We got a call about three o’clock the other afternoon from someone who wanted to come in that afternoon and file bankruptcy that day.
When my partner hesitated, the caller responded, “Well , you are open now aren’t you?”
I had a mental image of one of those parking lot, drive up coffee vendors, selling “bankruptcy” instead of java. Would that the information gathering for bankruptcy was that easy.
When Congress “reformed” bankruptcy, they added pointless additional hoops to jump through. They hoped that it would seem too daunting for people to use bankruptcy.

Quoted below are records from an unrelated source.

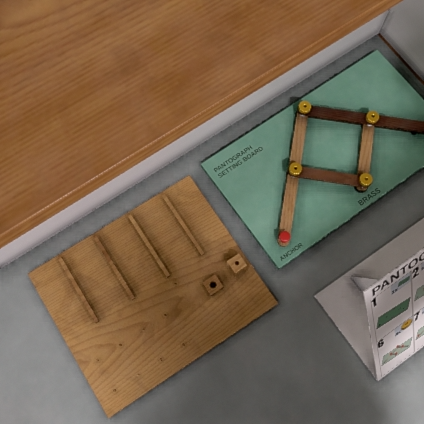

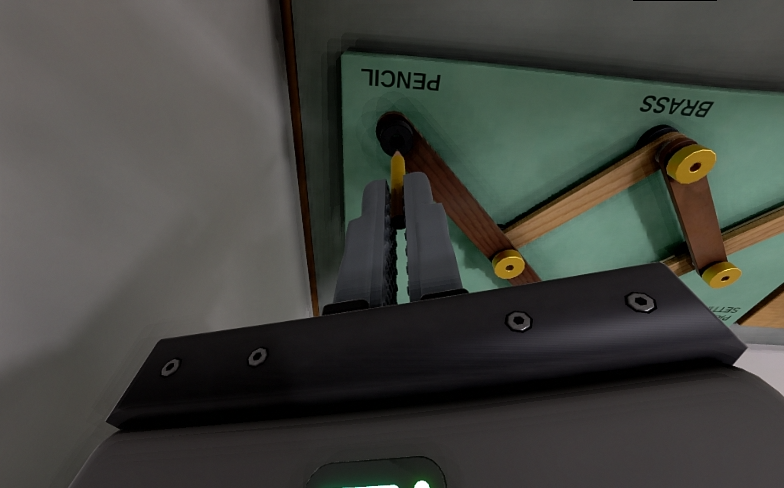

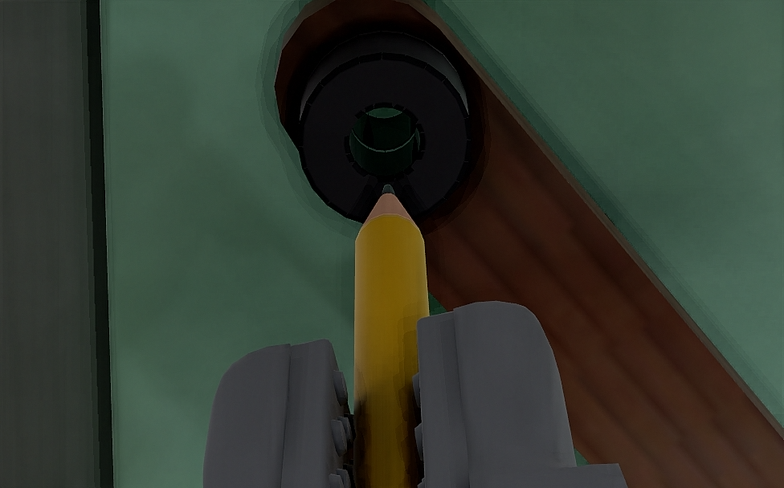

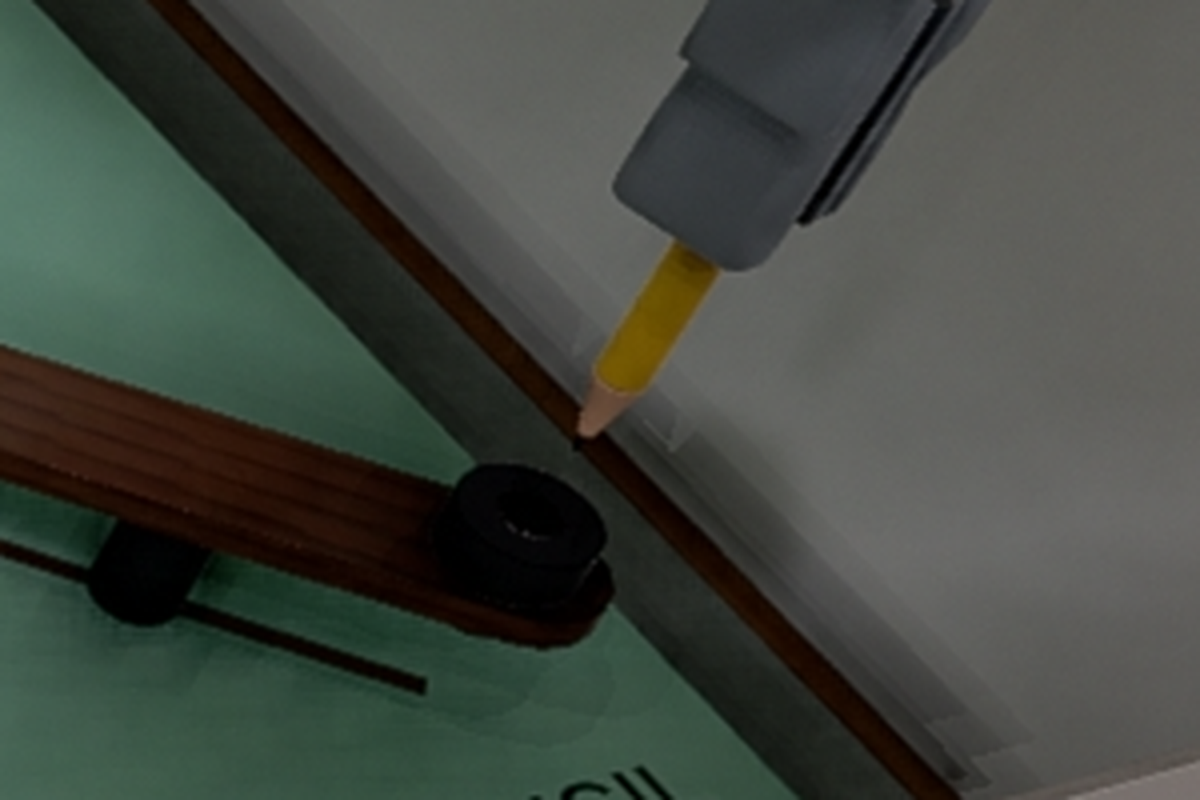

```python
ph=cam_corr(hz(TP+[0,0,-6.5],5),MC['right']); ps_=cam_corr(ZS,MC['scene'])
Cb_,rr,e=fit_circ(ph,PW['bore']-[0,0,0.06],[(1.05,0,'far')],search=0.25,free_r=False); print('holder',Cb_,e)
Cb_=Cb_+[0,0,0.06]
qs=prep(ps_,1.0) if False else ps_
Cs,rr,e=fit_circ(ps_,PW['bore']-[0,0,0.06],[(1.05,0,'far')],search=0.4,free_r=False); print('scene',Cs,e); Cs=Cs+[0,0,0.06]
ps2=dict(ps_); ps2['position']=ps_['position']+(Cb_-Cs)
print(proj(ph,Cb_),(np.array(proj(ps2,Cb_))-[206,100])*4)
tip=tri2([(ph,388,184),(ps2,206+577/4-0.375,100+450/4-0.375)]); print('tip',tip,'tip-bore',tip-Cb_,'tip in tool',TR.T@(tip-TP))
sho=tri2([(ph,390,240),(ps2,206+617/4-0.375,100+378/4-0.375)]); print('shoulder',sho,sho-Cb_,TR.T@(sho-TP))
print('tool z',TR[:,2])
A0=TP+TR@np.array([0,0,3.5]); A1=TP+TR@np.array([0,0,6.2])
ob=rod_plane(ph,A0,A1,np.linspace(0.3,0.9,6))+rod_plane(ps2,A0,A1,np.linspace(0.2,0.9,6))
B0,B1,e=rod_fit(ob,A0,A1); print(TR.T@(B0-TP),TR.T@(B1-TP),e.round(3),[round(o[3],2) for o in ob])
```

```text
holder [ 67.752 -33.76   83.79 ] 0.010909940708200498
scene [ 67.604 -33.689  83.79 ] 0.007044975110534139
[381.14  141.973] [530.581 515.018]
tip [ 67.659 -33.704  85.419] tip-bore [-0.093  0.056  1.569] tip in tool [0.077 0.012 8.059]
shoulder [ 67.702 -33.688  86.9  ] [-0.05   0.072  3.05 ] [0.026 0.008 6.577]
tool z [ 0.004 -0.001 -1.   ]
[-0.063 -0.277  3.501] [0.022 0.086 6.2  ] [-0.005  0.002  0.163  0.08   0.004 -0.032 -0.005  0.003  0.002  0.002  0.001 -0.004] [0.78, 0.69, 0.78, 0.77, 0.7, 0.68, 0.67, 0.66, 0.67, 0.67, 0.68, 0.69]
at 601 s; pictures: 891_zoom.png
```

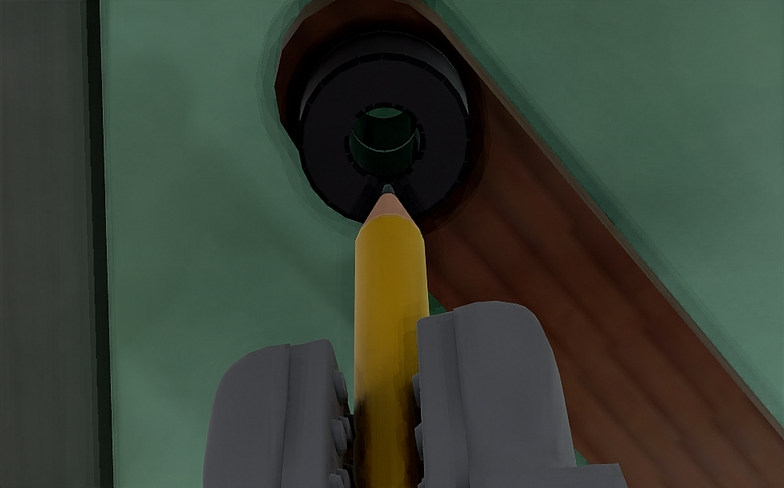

All Congress succeeded in doing was making attention to detail and a good bankruptcy lawyer more important. It didn’t extinguish the need for bankruptcy.
Nor did “reform” make bankruptcy any less effective.
What bankruptcy requires
The general “bankruptcy bargain” is that the debtor provides full financial disclosure and the system provides a discharge of debts. (It’s somewhat more complicated than that, but that describes the overview).
The bankruptcy papers include
- Future budget
- Financial history
- Means test information
- Intentions about secured debts
None of this is particularly difficult. It’s just required. And paper-heavy. More about your bankruptcy papers.
What client has to do
We’ve experienced a spate of clients who think that because they’ve signed a representation agreement and provided us with some information, their work is done.
Usually the information is incomplete, ’cause they either don’t read, don’t think about the “bankruptcy bargain”, or can’t believe that we really need all that information.
Believe me, we wouldn’t ask for it if it wasn’t necessary.
Staggering in our door and paying us money just gets you out of the starting blocks in the Bankruptcy Relay.
The finish line is getting the discharge, and there are miles to run between those two points.
I’ll pour a cup of coffee and get down to work.